On your second visit to the ER for the same problem, you tend to be taken more seriously. An electrophysiologist came by and checked on her. This time the tests were getting a little more serious, checking for thyroid disorders and blood clots. He had her stand up and sit down to see how she reacted. She nearly passed out. All her tests and labs came back normal. You could tell by the look on his face that he was puzzled. He told her that he wanted to have her admitted onto the cardiac floor. There were, of course, no available beds. So we stayed in the ER overnight and on into the next afternoon.
Fact. the environmental services team buffs the floor in the MVC ER at 4 in the morning, every morning.
Fact. If you have a vagina you will have your blood taken at 5 in the morning, every morning to make sure you did not become pregnant at some point during the night.
We received some worrying news early the next morning. She was listed as NPO, a designation given to someone who is about to have surgery so that they will not be given anything to eat or drink. When we asked about it the resident told us that she was scheduled for a heart ablation, a procedure where they insert a catheter into your heart and use radiation to kill part of it, forcing your heart to beat permanently slower.
She was eventually admitted. We fought to hold off on the ablation and the doctors agreed that that was a step too far at this point. She spent a total of 6 days on the cardiac floor for monitoring purposes. No one had any clue what was wrong with her. They were starting to see some of the symptoms though. She was retaining fluid like someone suffering from dehydration, although her labs were coming back that she was hydrated. There was no evidence of any virus having effected her recently. Without a beta blocker, her heart rate would jump to 140 upon standing and return to normal when she laid back down. Her blood pressure was dangerously low upon standing. She had no appetite.
Quite a few specialists came by to see her. Cardiology, electrophysiology, endocrine, etcetera. As expected they all ran the tests that they knew how to run. Have you ever heard the saying, “when all you have is a hammer everything looks like a nail”? I’ve come to realize that many specialists tend to fall victim to that. Heavily. If you see a cardiologist, for example, they’ll examine your heart in detail without looking at anything else. They all assume that the last guy did a good job checking the other stuff. Needless to say, none of them were of any help.

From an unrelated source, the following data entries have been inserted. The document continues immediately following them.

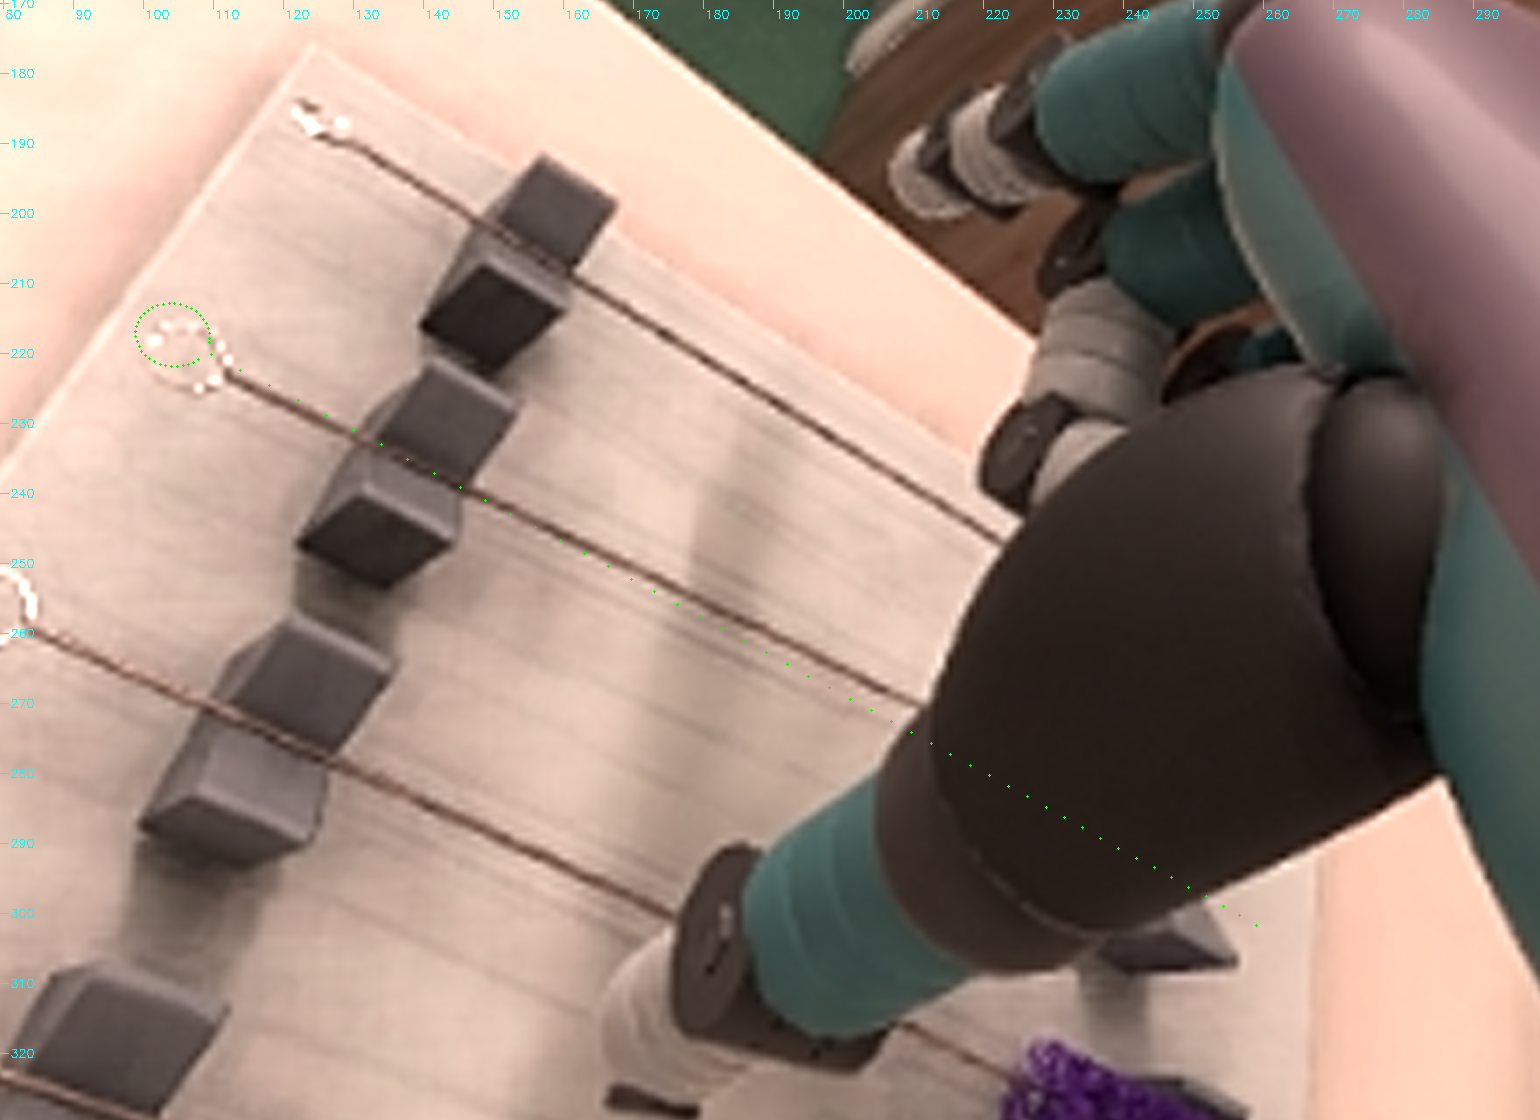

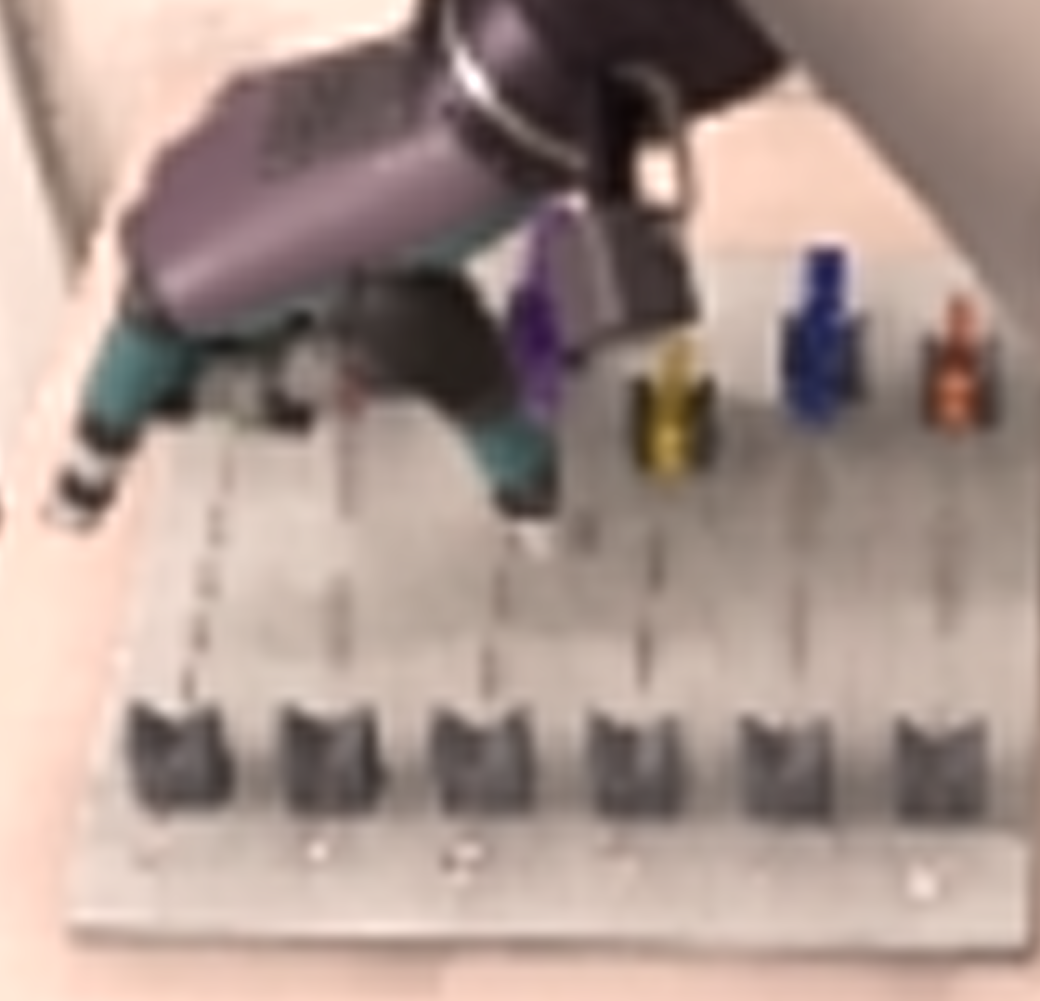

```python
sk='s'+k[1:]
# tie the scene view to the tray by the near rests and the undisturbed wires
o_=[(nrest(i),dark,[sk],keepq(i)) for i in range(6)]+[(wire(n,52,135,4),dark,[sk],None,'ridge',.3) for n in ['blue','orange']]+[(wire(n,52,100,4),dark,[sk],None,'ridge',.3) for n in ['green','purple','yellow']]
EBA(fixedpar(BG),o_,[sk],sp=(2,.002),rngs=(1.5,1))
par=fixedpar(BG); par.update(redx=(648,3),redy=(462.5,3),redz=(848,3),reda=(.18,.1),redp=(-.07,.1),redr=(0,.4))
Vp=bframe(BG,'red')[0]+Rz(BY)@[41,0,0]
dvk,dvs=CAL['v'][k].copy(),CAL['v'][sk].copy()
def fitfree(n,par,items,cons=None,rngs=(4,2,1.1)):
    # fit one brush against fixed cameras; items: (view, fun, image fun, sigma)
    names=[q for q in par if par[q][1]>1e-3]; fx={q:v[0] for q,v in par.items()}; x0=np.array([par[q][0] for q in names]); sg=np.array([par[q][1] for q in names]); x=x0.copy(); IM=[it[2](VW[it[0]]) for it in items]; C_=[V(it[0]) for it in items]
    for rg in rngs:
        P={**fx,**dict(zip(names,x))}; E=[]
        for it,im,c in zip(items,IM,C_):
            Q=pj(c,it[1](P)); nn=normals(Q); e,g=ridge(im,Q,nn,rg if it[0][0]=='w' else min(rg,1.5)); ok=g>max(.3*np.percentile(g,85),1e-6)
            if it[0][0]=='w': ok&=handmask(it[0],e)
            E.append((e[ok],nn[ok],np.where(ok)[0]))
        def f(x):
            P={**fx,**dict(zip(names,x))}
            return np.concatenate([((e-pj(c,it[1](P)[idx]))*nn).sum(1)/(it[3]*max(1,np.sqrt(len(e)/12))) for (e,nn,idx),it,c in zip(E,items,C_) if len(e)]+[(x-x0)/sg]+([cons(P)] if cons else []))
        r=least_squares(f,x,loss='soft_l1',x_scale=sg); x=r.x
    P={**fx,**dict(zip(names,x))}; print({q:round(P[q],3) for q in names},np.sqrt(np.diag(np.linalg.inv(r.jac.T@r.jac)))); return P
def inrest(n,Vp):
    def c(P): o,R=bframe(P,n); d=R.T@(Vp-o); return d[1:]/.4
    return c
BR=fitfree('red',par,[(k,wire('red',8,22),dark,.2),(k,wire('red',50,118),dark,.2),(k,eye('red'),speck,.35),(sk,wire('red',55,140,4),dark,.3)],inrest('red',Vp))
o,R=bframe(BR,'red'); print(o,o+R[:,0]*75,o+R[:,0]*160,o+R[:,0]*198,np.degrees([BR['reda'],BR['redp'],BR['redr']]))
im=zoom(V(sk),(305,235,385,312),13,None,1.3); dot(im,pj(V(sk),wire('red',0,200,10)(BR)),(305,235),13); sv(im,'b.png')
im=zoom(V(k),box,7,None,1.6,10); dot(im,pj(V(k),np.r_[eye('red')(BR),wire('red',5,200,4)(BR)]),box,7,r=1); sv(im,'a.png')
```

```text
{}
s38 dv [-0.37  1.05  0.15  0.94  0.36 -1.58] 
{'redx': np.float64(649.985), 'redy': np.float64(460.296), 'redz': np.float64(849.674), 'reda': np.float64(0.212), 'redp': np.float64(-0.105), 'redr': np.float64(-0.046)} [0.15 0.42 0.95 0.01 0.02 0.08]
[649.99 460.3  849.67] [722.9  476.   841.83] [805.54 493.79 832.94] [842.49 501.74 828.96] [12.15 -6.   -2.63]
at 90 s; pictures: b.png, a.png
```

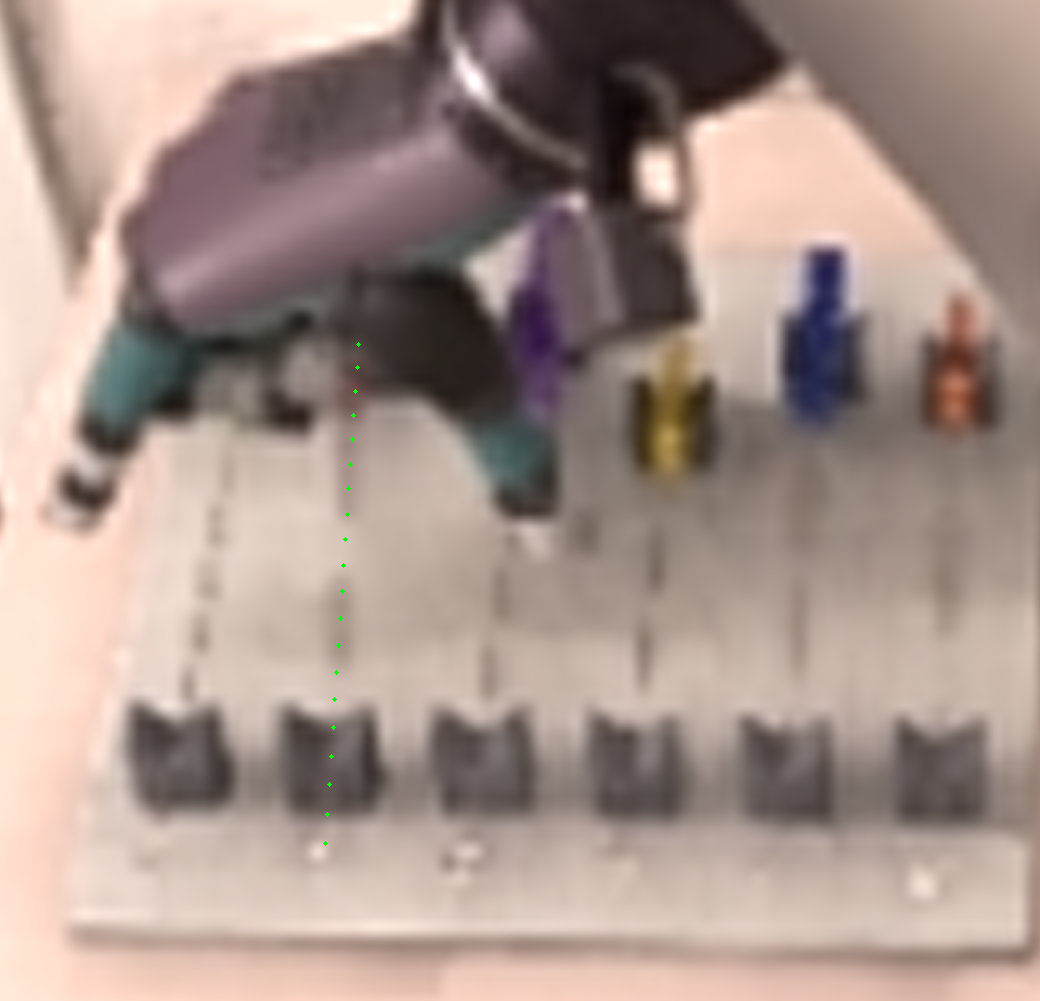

Speaking of sayings, doctors have one as well. “When you hear hoofbeats, think horses, not zebras”.
This is part of their basic training. Work up the most basic possibilities and rule them out. 99 out of 100 problems are diagnosed this way. Sometimes, however, this brand of logic leads to misdiagnosis, or no diagnosis at all. Sometimes a patient is that 1 out of 100.
It was time to start looking for stripes.